- Directed by: John Foster Harry Bailey
- Based on: Cinderella by Charles Perrault
- Produced by: Amadee J. Van Beuren
- Color process: Black and white
- Production company: Van Beuren Studios
- Distributed by: RKO Radio Pictures
- Release date: April 12, 1931;
- Running time: 8:06
- Language: English

= Cinderella Blues =

1931 film

Cinderella Blues is an animated short subject produced by The Van Beuren Corporation and distributed by RKO Radio Pictures. It retells the Cinderella story by Charles Perrault. Unlike most adaptations, the cartoon features a fabled version of the story.

==Plot==
Cinderella, or Cindy as she is sometimes called, spends her days performing household chores under the strict authority of her stepmother. She longs for a more pleasant life.

While standing in the living room one day, a pixie appears and asks Cindy if she would like to go to the ball. Cindy expresses interest but laments she has nothing to wear. The pixie puts forth a wand and transforms her rag outfit into a fancy dress. A luxury car with classy chauffeurs also appears, and the delighted young girl cat goes aboard.

The ball appears to be inside a castle. Cindy's date turns out to the prince, who is dressed like a 16th-century Spaniard. They then walk to the main room, where musicians and other dancing guests are in attendance. After dancing, they head to a backyard which is like a forest. When the prince kisses her twice, Cindy merrily starts distancing herself and goes to hide in the trees. While the prince struggles to find her, Cindy heads to a nearby clock, therefore finding out she has to leave immediately. As she flees, one of her shoes slips off and is left behind. The shoe is momentarily picked up by the prince, who arrives at the scene.

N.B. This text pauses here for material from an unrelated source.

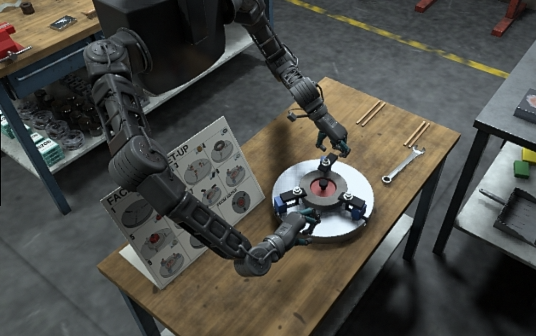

Cindy leaves in her car, attempting to reach home, but when midnight strikes, she is reverted to her old rag clothing, and her once-luxurious vehicle is reduced to some 1890s Daimler model, with her being the one driving it. The car momentarily breaks down, prompting Cindy to run on foot. While she goes on running, an anchor lowers and picks her up. It appears the one who lifted her is the prince, who is on a helicopter. The prince then holds out the shoe he found, and places it on Cindy's foot. As a miracle, Cindy is in her fancy dress again. They then kiss each other and fly back to the castle.